Zeitpräferenz, Kapital und Unternehmerfunktion
Ein zentraler Fehler marxistischer Analysen liegt in der Missachtung der Zeitstruktur der Produktion. Der Arbeitnehmer bevorzugt meist sofortigen Lohn, um gegenwärtige Bedürfnisse zu befriedigen. Der Unternehmer spart, investiert, verzichtet auf Gegenwartskonsum und trägt das Risiko, dass zukünftige Erlöse die Kosten übersteigen. Profit und Zins spiegeln daher Zeitpräferenz, Unsicherheit und unternehmerisches Urteil wider – nicht gestohlene Arbeitszeit. Der Unternehmer erfüllt zudem eine koordinierende Funktion. Er verbindet Arbeit, Kapital und andere Produktionsfaktoren entsprechend den Präferenzen der Konsumenten. Ohne Unternehmer müsste der Arbeitnehmer selbst:
- Produktionsmittel finanzieren
- Absatz organisieren
- Marktrisiken tragen
- auf zukünftige Erlöse warten
Der Lohn ist somit kein „abgezweigter Anteil“, sondern ein Marktpreis für eine Dienstleistung.
Historische und empirische Gegenbeispiele
In freien oder annähernd freien Märkten wurden Löhne historisch nicht dauerhaft auf das Existenzminimum gedrückt, sondern stiegen mit Produktivität und Kapitalbildung. Häufig entsteht Knappheit am Arbeitsmarkt sogar zugunsten der Arbeitnehmer: Unternehmen konkurrieren um qualifizierte Arbeitskräfte. Selbstständigkeit, Genossenschaften, Beteiligungsmodelle und Unternehmertum sind im Kapitalismus grundsätzlich möglich. Erschwert werden sie oft eher durch:
- Regulierung
- hohe Steuern
- Bürokratie
- Lizenzpflichten
- Markteintrittsbarrieren
Die marxistische These ignoriert zudem, dass Kapital regelmäßig durch Sparen, Investition und erfolgreiche wirtschaftliche Tätigkeit entsteht.
Verzerrung durch staatliche Intervention
Ein systematisches Machtgefälle entsteht häufig erst dort, wo staatliche Eingriffe Alternativen beschränken.
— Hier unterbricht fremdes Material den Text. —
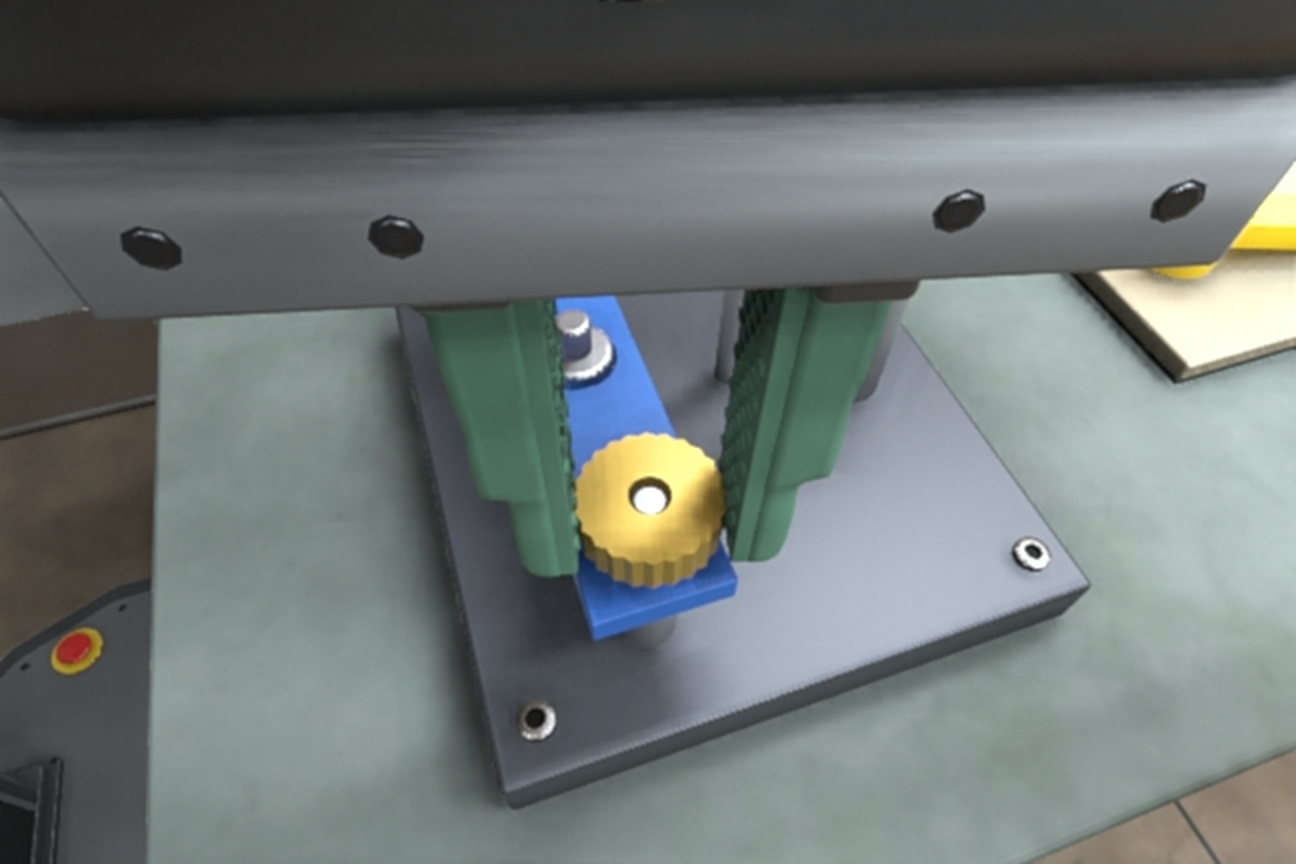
Wenn Selbstständigkeit durch Bürokratie erschwert wird, wenn Steuern Kapitalbildung verhindern oder wenn Regulierungen große Marktteilnehmer schützen, sinken die Ausweichmöglichkeiten des Arbeitnehmers. Zusätzlich entzieht der Staat dem Arbeitnehmer durch Abgaben einen erheblichen Teil seines Einkommens. Dadurch werden:
- Vermögensaufbau
- Weiterbildung
- Vorsorge
- Unabhängigkeit
erschwert.
Das tatsächliche Machtproblem liegt dann nicht im Markt, sondern in politischen Privilegien.
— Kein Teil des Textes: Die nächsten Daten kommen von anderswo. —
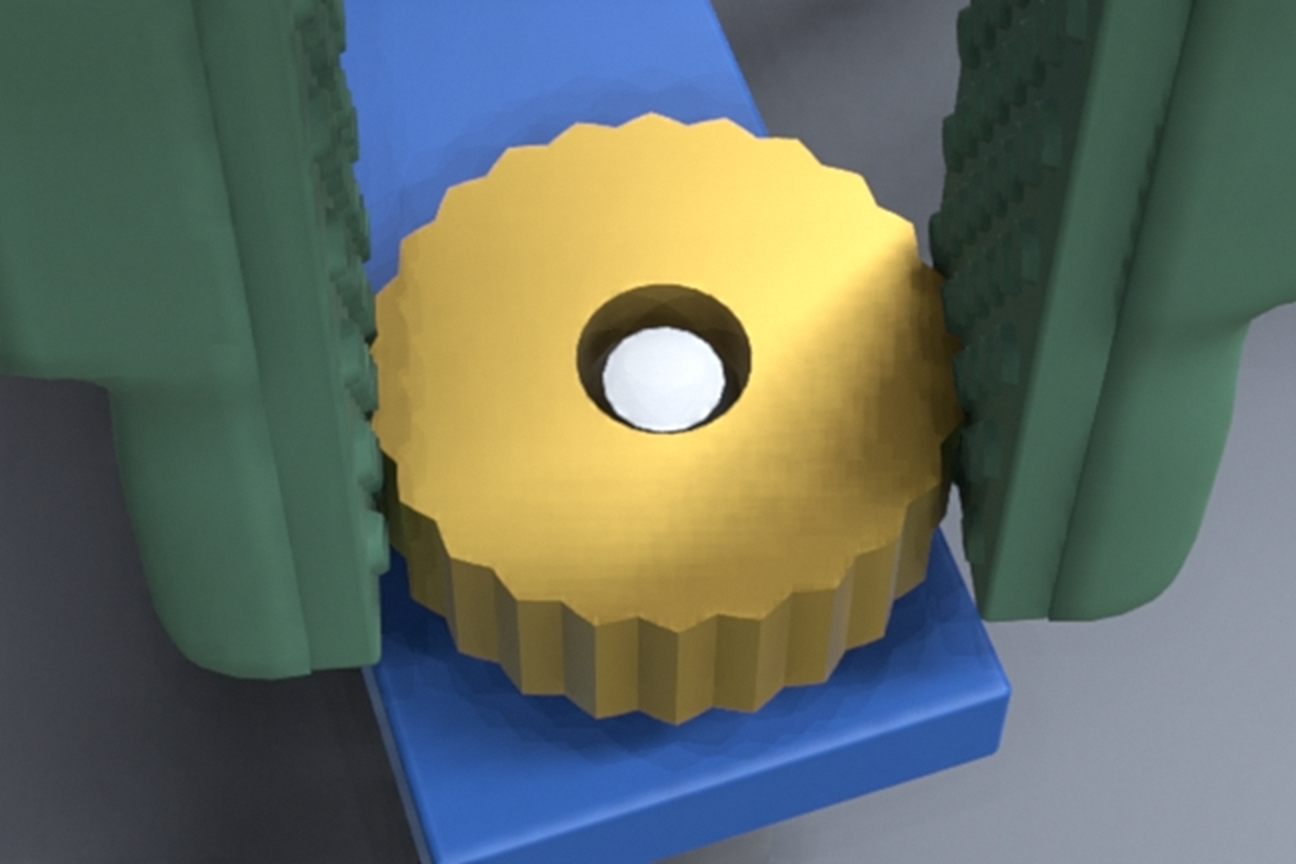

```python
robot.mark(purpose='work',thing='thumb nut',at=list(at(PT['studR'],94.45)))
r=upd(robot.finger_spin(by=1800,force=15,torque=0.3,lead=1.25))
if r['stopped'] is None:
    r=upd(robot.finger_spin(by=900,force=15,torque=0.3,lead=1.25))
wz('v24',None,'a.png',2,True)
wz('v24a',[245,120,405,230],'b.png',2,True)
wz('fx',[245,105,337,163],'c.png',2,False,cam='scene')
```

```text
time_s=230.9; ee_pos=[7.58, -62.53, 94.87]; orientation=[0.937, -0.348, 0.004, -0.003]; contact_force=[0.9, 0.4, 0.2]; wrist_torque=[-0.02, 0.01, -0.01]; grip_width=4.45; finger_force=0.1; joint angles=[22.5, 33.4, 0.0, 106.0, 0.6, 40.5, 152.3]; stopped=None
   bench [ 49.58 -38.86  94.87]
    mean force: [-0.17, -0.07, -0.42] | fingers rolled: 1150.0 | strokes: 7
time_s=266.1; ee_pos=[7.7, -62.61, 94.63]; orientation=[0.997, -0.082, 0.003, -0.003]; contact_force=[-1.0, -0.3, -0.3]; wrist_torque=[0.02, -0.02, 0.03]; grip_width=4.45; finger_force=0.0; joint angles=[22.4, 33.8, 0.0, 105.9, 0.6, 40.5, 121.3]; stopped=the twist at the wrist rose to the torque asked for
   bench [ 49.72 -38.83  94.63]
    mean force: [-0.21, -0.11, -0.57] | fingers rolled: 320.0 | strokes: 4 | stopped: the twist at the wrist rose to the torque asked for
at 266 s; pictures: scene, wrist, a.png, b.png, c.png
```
Fazit: Kein systematisches Machtgefälle, sondern freiwillige Kooperation
Aus praxeologisch-libertärer Sicht gibt es im freien Kapitalismus kein systematisches, ausbeuterisches Machtgefälle zwischen Arbeitgeber und Arbeitnehmer. Beide Seiten verfügen über Eigentum an ihren jeweiligen Ressourcen – Arbeitskraft beziehungsweise Kapital – und tauschen freiwillig zum gegenseitigen Vorteil. Die marxistische Darstellung projiziert Zwang, der typischerweise vom Staat ausgeht, auf den Markt und verkennt:
- die subjektive Natur von Wert
- die Rolle von Zeitpräferenz
- das unternehmerische Risiko
- die Funktion von Kapitalbildung
- die Freiwilligkeit des Tauschs
Wahre Ausbeutung beginnt dort, wo Gewalt oder deren Androhung ins Spiel kommt.
Der Kapitalismus ermöglicht Kooperation durch freiwilligen Austausch und steigert langfristig Produktivität sowie Lebensstandard. Die sozialistische Alternative ersetzt den Unternehmer nicht selten durch einen weitaus mächtigeren Akteur: den Staat. Freiwilliger Tausch ist ethisch überlegen, weil er auf gegenseitiger Anerkennung von Eigentumsrechten beruht. Die These eines systematisch ausbeuterischen Machtgefälles ist daher nicht nur ökonomisch unzutreffend, sondern auch theoretisch inkonsistent.